Dickey has contacted the mayors of Watseka and Roanoke, which have experienced flooding issues over the years, to learn how the town should respond to residents’ and businesses’ needs.
Roanoke Mayor Mike Smith said that Woodford County community, located northeast of Peoria, has suffered four floods since 2013, with the ones in 2013 and 2000 being the worst.
He said 27 square miles of land drain into a small tributary that runs through the town of 2,000.
“Since 2013, we have had some significant repetitive losses,” Smith said. “The individual homeowners are to the point where some have just left their homes and walked away.”
Dickey hopes homeowners in his city don’t walk away from their property.
A flood like the one experienced in Gibson City can have a psychological effect on residents. Dickey said he can relate.
“We had a couple rains right after” the flood, he said. “It makes you think. I’m sure it’s not just me. It’s everybody.”

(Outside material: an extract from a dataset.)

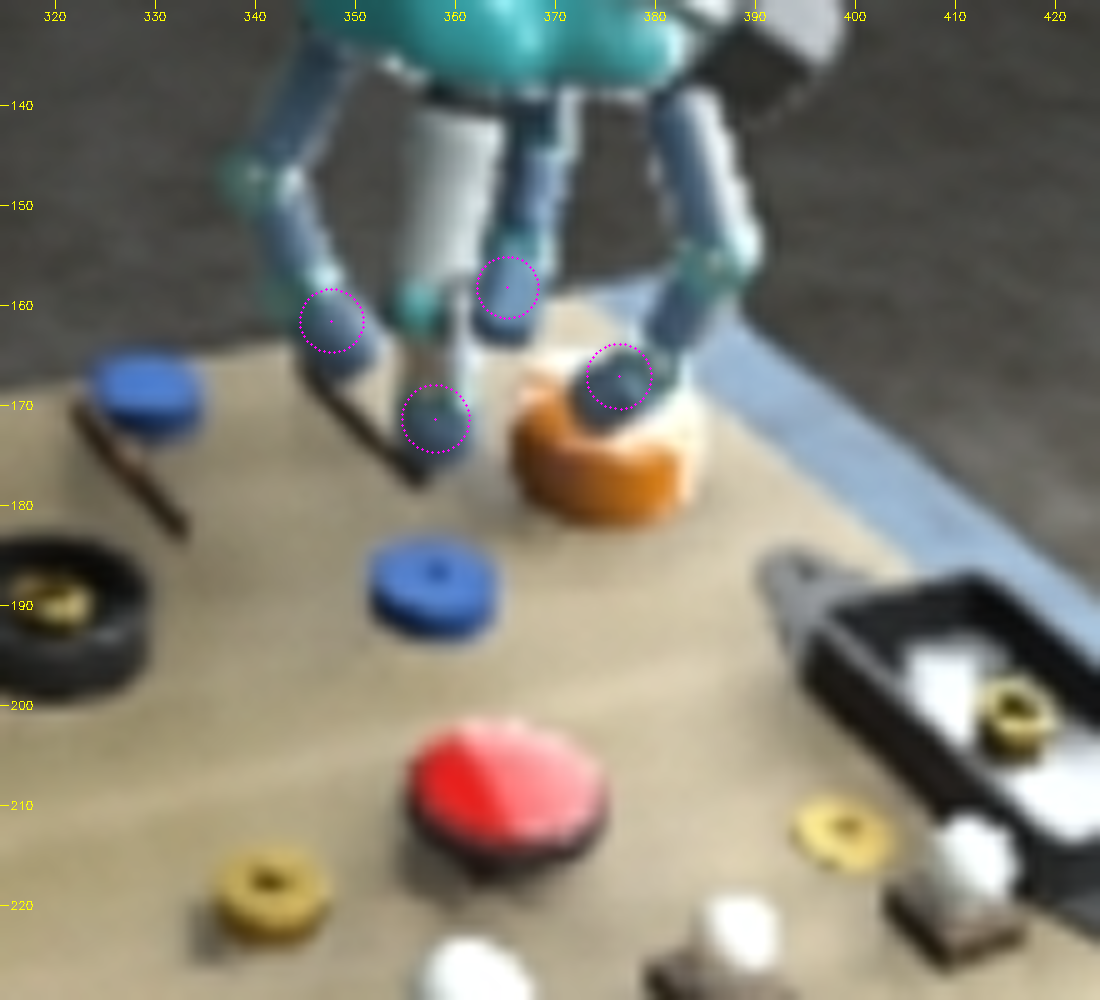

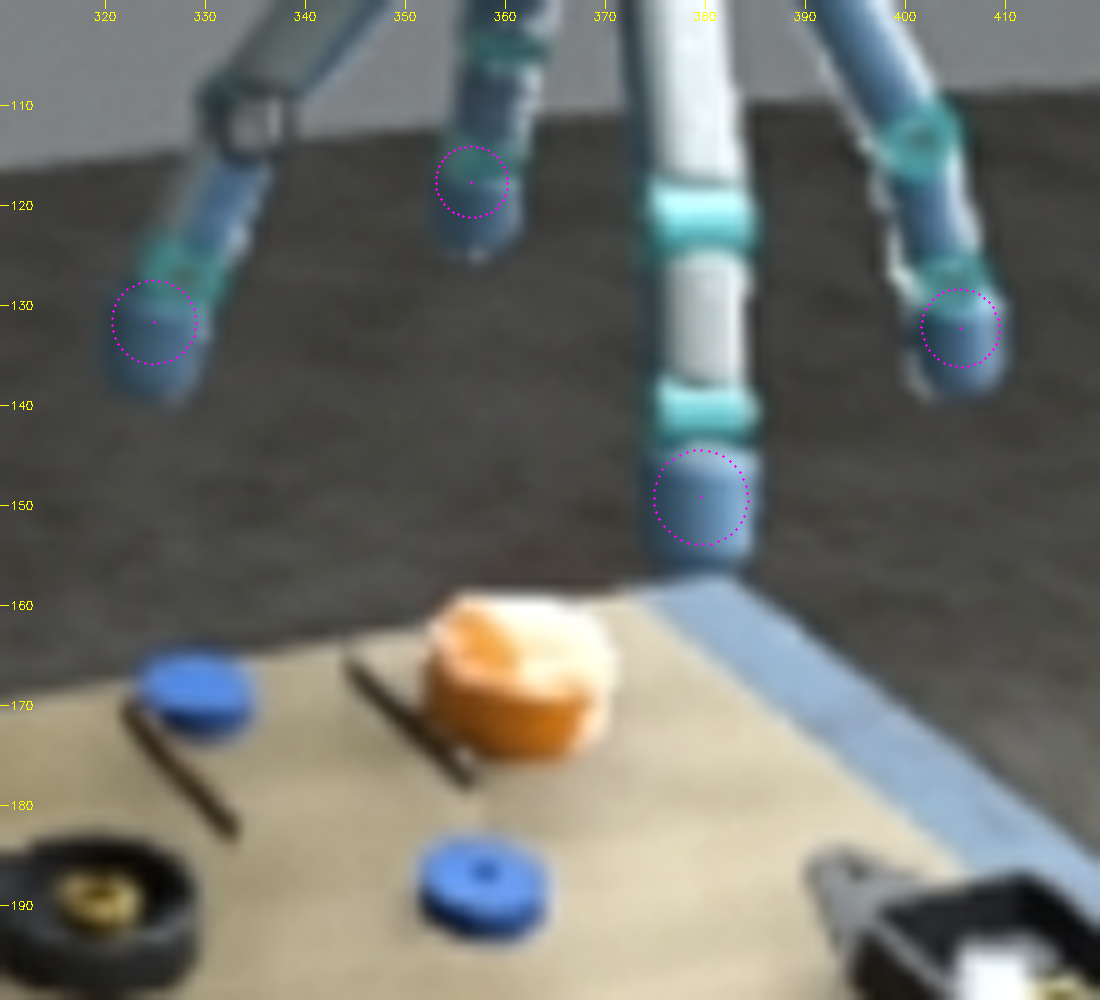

One slice of normalcy returned when the town’s Dairy Queen reopened this week. The store, which means a lot to the community, suffered significant flood damage.
The Gibson City-Melvin- Sibley Red Army spirit group sponsored an online auction fundraiser for the DQ. The highest bidders got the first ice cream treats.
It was all a way of saying thanks to the Patel family, owners of the business, for their support of the school over the years. The auction raised money to help DQ get back on its feet.
The business has since opened to the general public. Paul Patel said there is still a lot of work to be done, but DQ was able to get some of its freezers working and has ice cream and a limited menu of food available.
Last Friday night, people attending the GCMS football game were able to enter by providing donations to the Gibson area relief fund. No gate fee was charged.